Crescita, Caon: Ripartiamo dal turismo, subito detrazioni per settore ricettivo

“Ormai neppure lo stesso governo ha il coraggio di negare la gravissima situazione dell’economia italiana: assordante il silenzio seguito all’approvazione del Def da parte dei solitamente ciarlieri ministri gialloverdi.

I festeggiamenti dal balcone di Palazzo Chigi e le conferenze stampa dai toni trionfali sono ormai un lontano ricordo, così come le ottimistiche previsioni sulla crescita, tagliate rispetto a dicembre di un mostruoso 80%.

Per uscire dalla palude della recessione, oggi più che mai occorre rilanciare crescita e investimenti. Non bastano gli annunci, come quello su una flat tax impossibile da realizzare nell’attuale situazione finanziaria, con le casse dello stato prosciugate dal reddito di cittadinanza e dalle altre spese assistenziali decise dal governo. Servono provvedimenti concreti che possano essere resi immediatamente operativi senza distruggere i conti pubblici.

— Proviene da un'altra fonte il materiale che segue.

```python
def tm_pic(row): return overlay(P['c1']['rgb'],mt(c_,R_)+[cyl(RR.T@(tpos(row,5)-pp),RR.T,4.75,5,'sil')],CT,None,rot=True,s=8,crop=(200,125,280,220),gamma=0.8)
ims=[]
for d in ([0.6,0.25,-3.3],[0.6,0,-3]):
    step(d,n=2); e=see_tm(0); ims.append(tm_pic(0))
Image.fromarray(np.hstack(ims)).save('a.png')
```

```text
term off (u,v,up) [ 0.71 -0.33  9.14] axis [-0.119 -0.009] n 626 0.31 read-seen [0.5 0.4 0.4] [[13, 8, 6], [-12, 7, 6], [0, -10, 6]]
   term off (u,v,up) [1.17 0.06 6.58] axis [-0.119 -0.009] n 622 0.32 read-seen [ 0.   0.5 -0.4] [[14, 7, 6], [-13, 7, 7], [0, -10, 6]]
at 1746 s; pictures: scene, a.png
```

Dallo scorso luglio è depositata alla Camera una mia proposta di legge che garantisce agevolazioni fiscali per gli imprenditori del settore alberghiero che ristrutturano o riqualificano le loro strutture. Attraverso un sistema di detrazioni, diverrebbe possibile per questi operatori recuperare fino al 100% del loro investimento, rimettendo in moto il lavoro e creando un circolo virtuoso di sviluppo che a medio termine ripagherebbe lo stato dei mancati introiti della fase iniziale. Mettere le attività del terziario nelle condizioni di investire, che si tratti di alberghi, bar o ristoranti, avrebbe infatti un positivo effetto a cascata su molti altri settori, a partire dall’edilizia: un comparto da sempre trainante dell’economia italiana, e oggi in fortissima crisi a causa della scarsità di commesse, di una burocrazia asfissiante e di un regime fiscale ai limiti del predatorio.

E’ vitale fornire ai costruttori nuove occasioni di lavoro. Ripetere che “il turismo è il nostro petrolio” in qualche ospitata televisiva non è sufficiente: occorre dar seguito alle parole coi fatti. Mettere questa legge in calendario sarebbe un primo, utilissimo passo”.